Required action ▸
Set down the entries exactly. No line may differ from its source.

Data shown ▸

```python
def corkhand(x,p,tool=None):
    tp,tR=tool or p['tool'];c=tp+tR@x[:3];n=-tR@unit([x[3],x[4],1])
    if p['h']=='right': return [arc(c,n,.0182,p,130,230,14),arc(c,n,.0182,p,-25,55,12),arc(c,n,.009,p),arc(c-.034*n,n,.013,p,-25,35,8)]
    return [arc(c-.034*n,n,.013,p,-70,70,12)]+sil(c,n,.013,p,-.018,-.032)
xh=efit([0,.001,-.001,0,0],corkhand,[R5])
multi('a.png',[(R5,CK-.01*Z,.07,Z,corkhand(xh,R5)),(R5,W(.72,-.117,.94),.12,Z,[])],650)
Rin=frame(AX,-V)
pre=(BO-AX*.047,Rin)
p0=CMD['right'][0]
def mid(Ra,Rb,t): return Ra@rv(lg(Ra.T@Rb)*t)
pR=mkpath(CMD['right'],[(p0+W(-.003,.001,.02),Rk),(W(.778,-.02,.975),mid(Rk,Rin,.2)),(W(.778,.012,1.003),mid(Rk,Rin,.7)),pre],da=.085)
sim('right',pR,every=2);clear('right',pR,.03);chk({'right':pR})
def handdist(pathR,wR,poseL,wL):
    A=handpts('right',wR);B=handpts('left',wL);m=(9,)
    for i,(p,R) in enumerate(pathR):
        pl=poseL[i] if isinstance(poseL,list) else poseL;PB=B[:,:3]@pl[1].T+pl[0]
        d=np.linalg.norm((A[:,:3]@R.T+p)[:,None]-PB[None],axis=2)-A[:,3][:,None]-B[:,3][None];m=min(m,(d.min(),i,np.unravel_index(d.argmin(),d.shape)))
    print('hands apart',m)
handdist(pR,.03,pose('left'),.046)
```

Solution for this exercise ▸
```python
def corkhand(x,p,tool=None):
    tp,tR=tool or p['tool'];c=tp+tR@x[:3];n=-tR@unit([x[3],x[4],1])
    if p['h']=='right': return [arc(c,n,.0182,p,130,230,14),arc(c,n,.0182,p,-25,55,12),arc(c,n,.009,p),arc(c-.034*n,n,.013,p,-25,35,8)]
    return [arc(c-.034*n,n,.013,p,-70,70,12)]+sil(c,n,.013,p,-.018,-.032)
xh=efit([0,.001,-.001,0,0],corkhand,[R5])
multi('a.png',[(R5,CK-.01*Z,.07,Z,corkhand(xh,R5)),(R5,W(.72,-.117,.94),.12,Z,[])],650)
Rin=frame(AX,-V)
pre=(BO-AX*.047,Rin)
p0=CMD['right'][0]
def mid(Ra,Rb,t): return Ra@rv(lg(Ra.T@Rb)*t)
pR=mkpath(CMD['right'],[(p0+W(-.003,.001,.02),Rk),(W(.778,-.02,.975),mid(Rk,Rin,.2)),(W(.778,.012,1.003),mid(Rk,Rin,.7)),pre],da=.085)
sim('right',pR,every=2);clear('right',pR,.03);chk({'right':pR})
def handdist(pathR,wR,poseL,wL):
    A=handpts('right',wR);B=handpts('left',wL);m=(9,)
    for i,(p,R) in enumerate(pathR):
        pl=poseL[i] if isinstance(poseL,list) else poseL;PB=B[:,:3]@pl[1].T+pl[0]
        d=np.linalg.norm((A[:,:3]@R.T+p)[:,None]-PB[None],axis=2)-A[:,3][:,None]-B[:,3][None];m=min(m,(d.min(),i,np.unravel_index(d.argmin(),d.shape)))
    print('hands apart',m)
handdist(pR,.03,pose('left'),.046)
```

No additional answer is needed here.